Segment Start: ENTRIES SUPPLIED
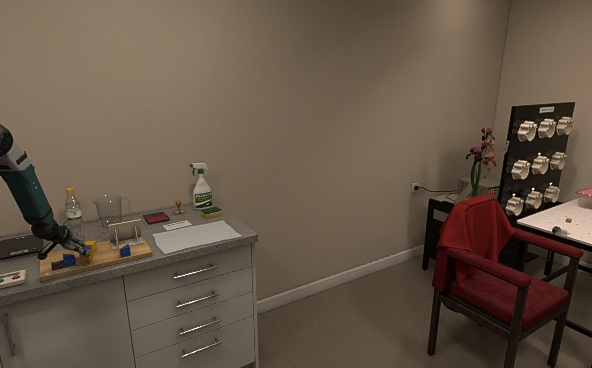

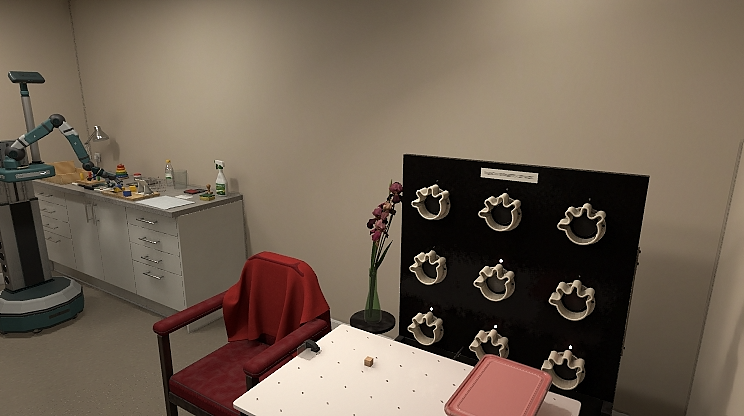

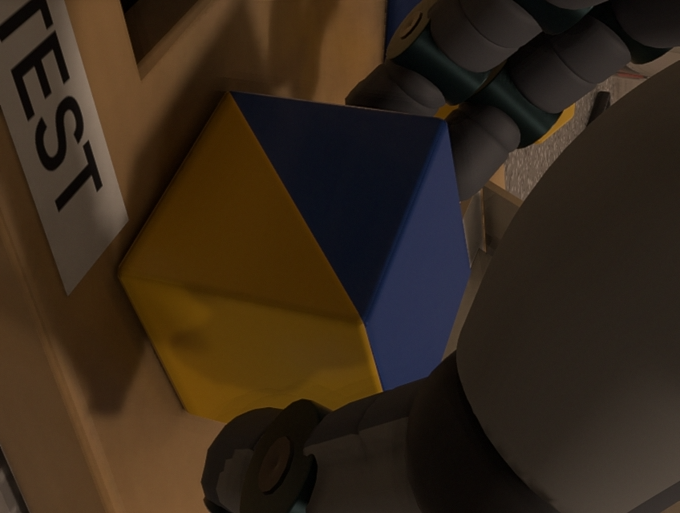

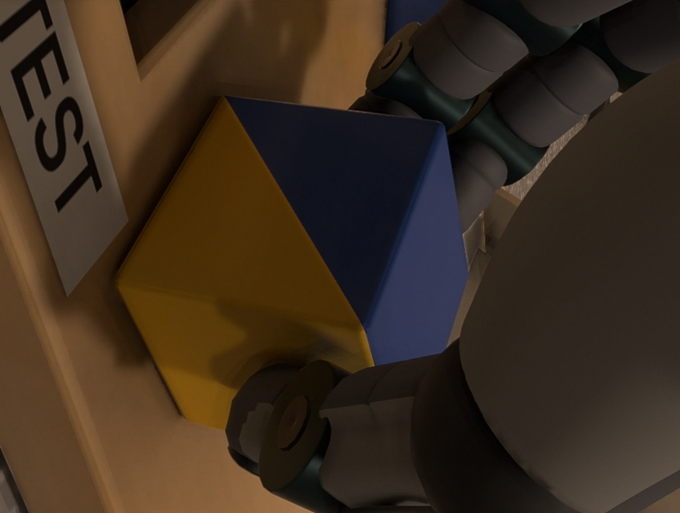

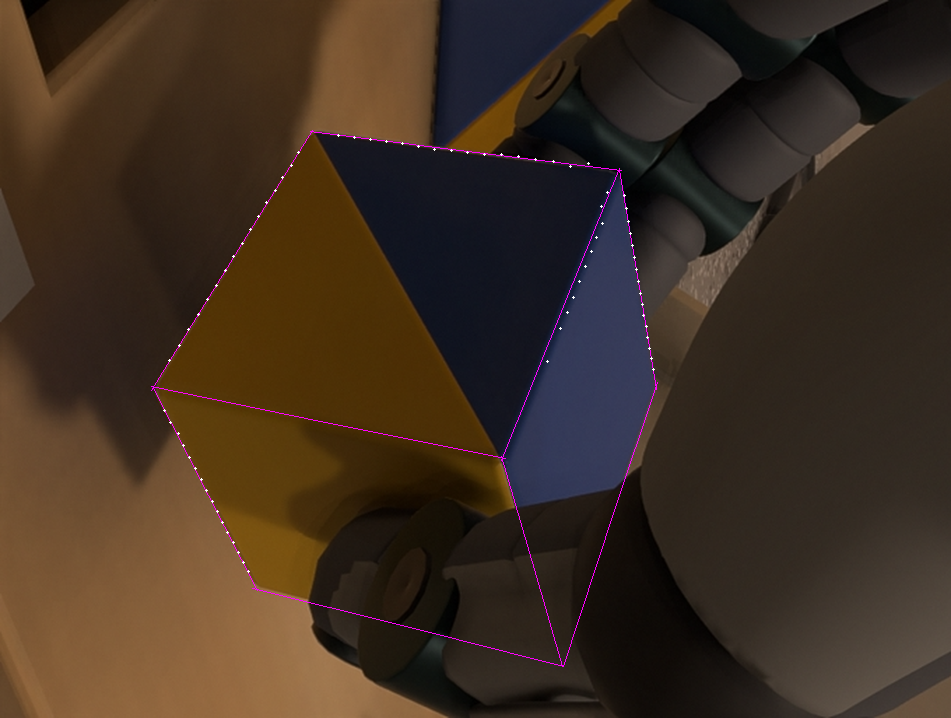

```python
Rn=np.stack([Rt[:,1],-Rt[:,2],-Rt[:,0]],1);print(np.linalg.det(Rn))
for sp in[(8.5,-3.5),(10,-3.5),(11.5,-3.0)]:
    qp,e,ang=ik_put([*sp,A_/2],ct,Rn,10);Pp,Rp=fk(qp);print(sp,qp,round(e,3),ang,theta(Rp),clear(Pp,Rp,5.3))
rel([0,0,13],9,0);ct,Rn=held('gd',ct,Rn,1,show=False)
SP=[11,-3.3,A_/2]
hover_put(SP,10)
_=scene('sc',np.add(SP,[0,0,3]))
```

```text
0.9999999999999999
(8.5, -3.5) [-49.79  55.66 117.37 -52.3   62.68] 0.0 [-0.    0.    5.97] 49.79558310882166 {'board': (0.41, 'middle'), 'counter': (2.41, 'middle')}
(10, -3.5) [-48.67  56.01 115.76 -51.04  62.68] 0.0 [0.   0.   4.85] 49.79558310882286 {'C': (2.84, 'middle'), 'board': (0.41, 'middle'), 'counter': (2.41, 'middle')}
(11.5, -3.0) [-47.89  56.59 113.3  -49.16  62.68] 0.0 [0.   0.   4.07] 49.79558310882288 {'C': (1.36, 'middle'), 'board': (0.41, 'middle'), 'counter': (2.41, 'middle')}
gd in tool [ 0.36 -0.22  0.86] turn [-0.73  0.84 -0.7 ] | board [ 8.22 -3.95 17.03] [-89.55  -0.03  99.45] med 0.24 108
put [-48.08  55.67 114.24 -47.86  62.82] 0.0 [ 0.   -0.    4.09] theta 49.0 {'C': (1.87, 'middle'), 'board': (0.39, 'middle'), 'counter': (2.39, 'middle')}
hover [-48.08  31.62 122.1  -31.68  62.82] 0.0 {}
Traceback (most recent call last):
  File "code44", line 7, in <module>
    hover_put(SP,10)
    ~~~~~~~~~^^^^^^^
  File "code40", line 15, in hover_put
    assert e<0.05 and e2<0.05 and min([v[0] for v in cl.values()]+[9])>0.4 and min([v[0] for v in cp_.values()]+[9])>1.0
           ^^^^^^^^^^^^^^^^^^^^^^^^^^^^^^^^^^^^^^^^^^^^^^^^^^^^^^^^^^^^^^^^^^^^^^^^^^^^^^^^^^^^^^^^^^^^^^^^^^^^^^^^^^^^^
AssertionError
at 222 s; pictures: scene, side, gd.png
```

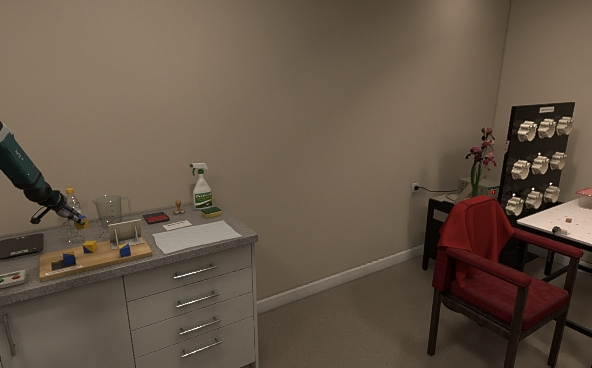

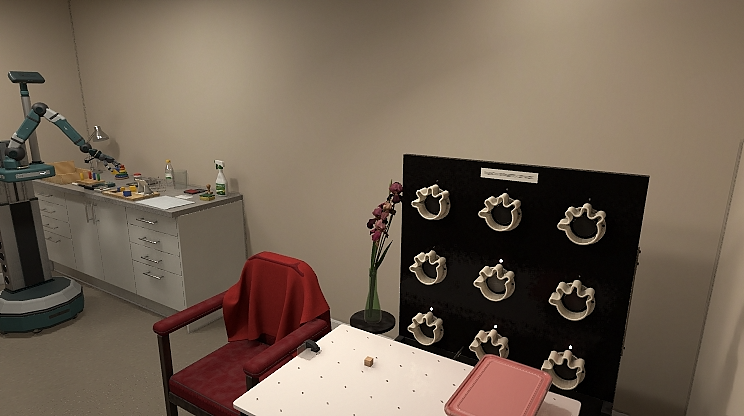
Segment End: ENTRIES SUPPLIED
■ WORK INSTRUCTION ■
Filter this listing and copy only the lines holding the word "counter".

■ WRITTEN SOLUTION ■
(8.5, -3.5) [-49.79  55.66 117.37 -52.3   62.68] 0.0 [-0.    0.    5.97] 49.79558310882166 {'board': (0.41, 'middle'), 'counter': (2.41, 'middle')}
(10, -3.5) [-48.67  56.01 115.76 -51.04  62.68] 0.0 [0.   0.   4.85] 49.79558310882286 {'C': (2.84, 'middle'), 'board': (0.41, 'middle'), 'counter': (2.41, 'middle')}
(11.5, -3.0) [-47.89  56.59 113.3  -49.16  62.68] 0.0 [0.   0.   4.07] 49.79558310882288 {'C': (1.36, 'middle'), 'board': (0.41, 'middle'), 'counter': (2.41, 'middle')}
put [-48.08  55.67 114.24 -47.86  62.82] 0.0 [ 0.   -0.    4.09] theta 49.0 {'C': (1.87, 'middle'), 'board': (0.39, 'middle'), 'counter': (2.39, 'middle')}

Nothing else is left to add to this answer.